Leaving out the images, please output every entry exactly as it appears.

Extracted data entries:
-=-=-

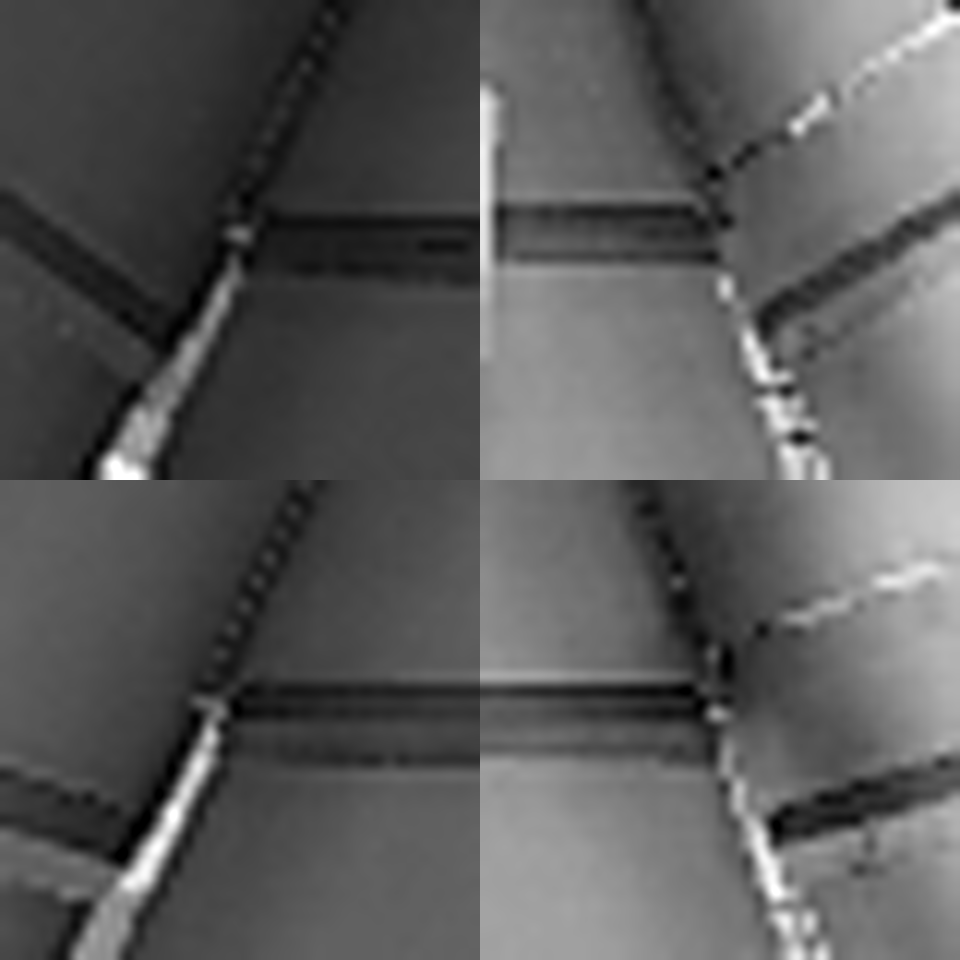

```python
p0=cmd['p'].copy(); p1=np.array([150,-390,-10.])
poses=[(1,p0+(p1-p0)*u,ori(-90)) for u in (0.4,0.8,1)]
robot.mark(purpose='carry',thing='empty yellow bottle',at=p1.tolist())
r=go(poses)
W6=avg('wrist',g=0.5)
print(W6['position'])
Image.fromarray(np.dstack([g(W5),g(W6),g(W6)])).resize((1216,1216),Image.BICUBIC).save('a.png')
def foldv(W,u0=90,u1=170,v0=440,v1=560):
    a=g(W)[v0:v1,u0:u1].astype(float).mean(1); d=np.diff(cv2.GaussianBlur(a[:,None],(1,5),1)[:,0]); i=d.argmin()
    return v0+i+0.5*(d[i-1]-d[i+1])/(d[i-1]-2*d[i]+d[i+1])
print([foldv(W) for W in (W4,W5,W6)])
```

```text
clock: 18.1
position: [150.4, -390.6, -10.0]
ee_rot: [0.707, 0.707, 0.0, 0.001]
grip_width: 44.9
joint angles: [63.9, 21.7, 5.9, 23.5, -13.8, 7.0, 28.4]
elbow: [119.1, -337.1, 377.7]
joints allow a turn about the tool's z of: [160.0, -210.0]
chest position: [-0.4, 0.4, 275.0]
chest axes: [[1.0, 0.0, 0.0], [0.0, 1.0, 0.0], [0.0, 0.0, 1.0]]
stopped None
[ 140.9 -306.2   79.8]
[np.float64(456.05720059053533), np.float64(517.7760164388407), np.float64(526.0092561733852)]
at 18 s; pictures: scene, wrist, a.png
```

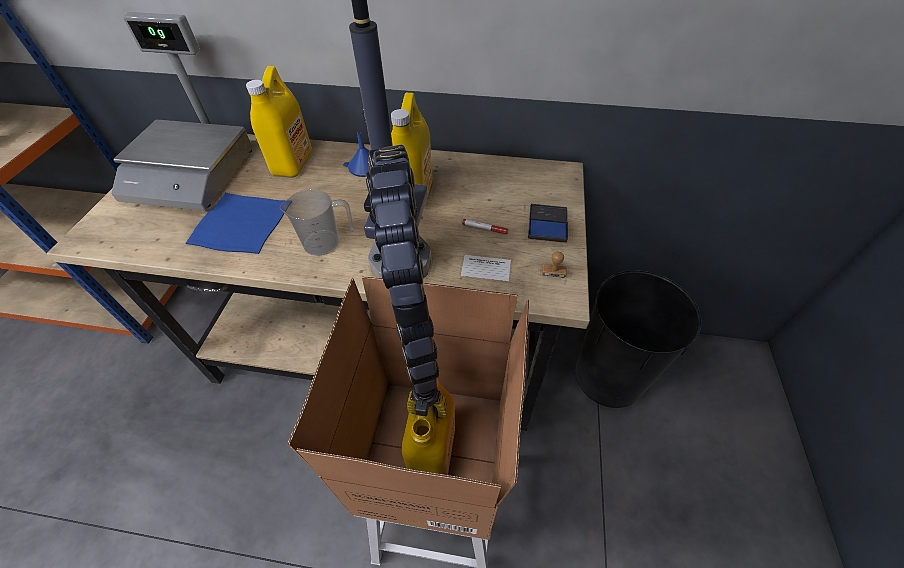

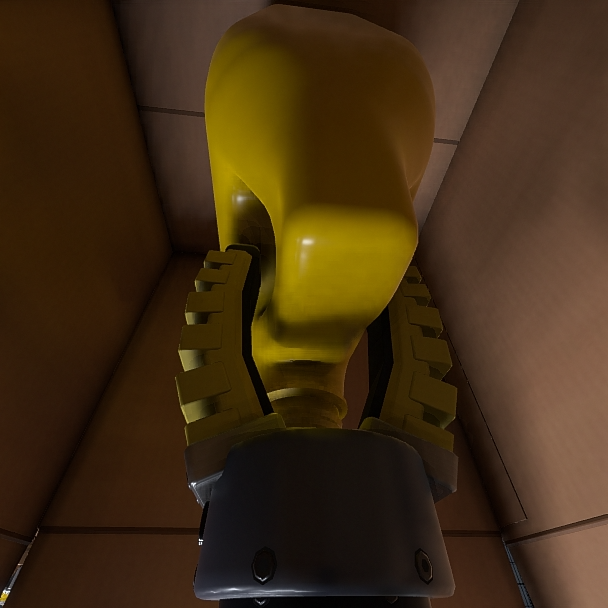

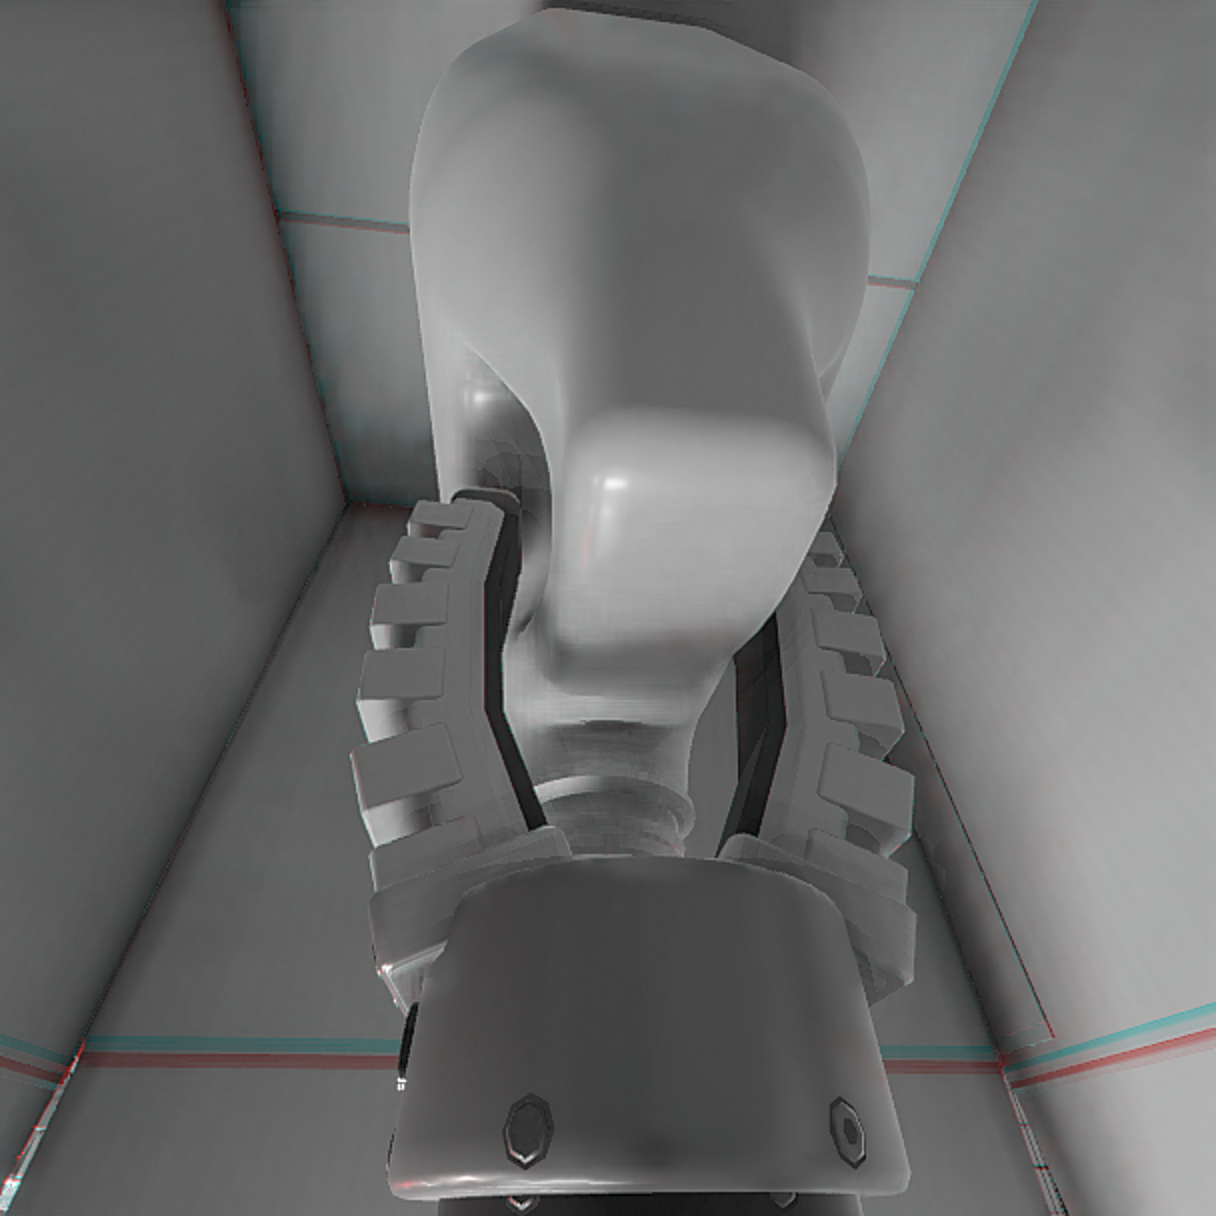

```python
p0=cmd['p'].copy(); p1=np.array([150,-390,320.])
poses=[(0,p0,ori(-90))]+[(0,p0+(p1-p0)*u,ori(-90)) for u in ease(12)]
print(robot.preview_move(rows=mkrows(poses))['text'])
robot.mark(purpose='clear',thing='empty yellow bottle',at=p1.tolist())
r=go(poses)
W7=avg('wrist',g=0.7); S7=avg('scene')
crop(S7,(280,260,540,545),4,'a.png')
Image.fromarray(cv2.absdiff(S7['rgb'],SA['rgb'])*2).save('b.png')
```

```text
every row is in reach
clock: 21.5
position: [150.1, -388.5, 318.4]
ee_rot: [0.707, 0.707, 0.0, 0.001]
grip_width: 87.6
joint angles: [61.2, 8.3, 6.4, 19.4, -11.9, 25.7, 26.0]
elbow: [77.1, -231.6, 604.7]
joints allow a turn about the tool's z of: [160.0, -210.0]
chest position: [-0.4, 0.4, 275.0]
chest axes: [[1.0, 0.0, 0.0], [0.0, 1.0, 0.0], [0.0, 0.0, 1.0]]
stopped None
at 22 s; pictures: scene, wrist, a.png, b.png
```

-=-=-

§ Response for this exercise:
```python
p0=cmd['p'].copy(); p1=np.array([150,-390,-10.])
poses=[(1,p0+(p1-p0)*u,ori(-90)) for u in (0.4,0.8,1)]
robot.mark(purpose='carry',thing='empty yellow bottle',at=p1.tolist())
r=go(poses)
W6=avg('wrist',g=0.5)
print(W6['position'])
Image.fromarray(np.dstack([g(W5),g(W6),g(W6)])).resize((1216,1216),Image.BICUBIC).save('a.png')
def foldv(W,u0=90,u1=170,v0=440,v1=560):
    a=g(W)[v0:v1,u0:u1].astype(float).mean(1); d=np.diff(cv2.GaussianBlur(a[:,None],(1,5),1)[:,0]); i=d.argmin()
    return v0+i+0.5*(d[i-1]-d[i+1])/(d[i-1]-2*d[i]+d[i+1])
print([foldv(W) for W in (W4,W5,W6)])
```

```text
clock: 18.1
position: [150.4, -390.6, -10.0]
ee_rot: [0.707, 0.707, 0.0, 0.001]
grip_width: 44.9
joint angles: [63.9, 21.7, 5.9, 23.5, -13.8, 7.0, 28.4]
elbow: [119.1, -337.1, 377.7]
joints allow a turn about the tool's z of: [160.0, -210.0]
chest position: [-0.4, 0.4, 275.0]
chest axes: [[1.0, 0.0, 0.0], [0.0, 1.0, 0.0], [0.0, 0.0, 1.0]]
stopped None
[ 140.9 -306.2   79.8]
[np.float64(456.05720059053533), np.float64(517.7760164388407), np.float64(526.0092561733852)]
at 18 s; pictures: scene, wrist, a.png
```




```python
p0=cmd['p'].copy(); p1=np.array([150,-390,320.])
poses=[(0,p0,ori(-90))]+[(0,p0+(p1-p0)*u,ori(-90)) for u in ease(12)]
print(robot.preview_move(rows=mkrows(poses))['text'])
robot.mark(purpose='clear',thing='empty yellow bottle',at=p1.tolist())
r=go(poses)
W7=avg('wrist',g=0.7); S7=avg('scene')
crop(S7,(280,260,540,545),4,'a.png')
Image.fromarray(cv2.absdiff(S7['rgb'],SA['rgb'])*2).save('b.png')
```

```text
every row is in reach
clock: 21.5
position: [150.1, -388.5, 318.4]
ee_rot: [0.707, 0.707, 0.0, 0.001]
grip_width: 87.6
joint angles: [61.2, 8.3, 6.4, 19.4, -11.9, 25.7, 26.0]
elbow: [77.1, -231.6, 604.7]
joints allow a turn about the tool's z of: [160.0, -210.0]
chest position: [-0.4, 0.4, 275.0]
chest axes: [[1.0, 0.0, 0.0], [0.0, 1.0, 0.0], [0.0, 0.0, 1.0]]
stopped None
at 22 s; pictures: scene, wrist, a.png, b.png
```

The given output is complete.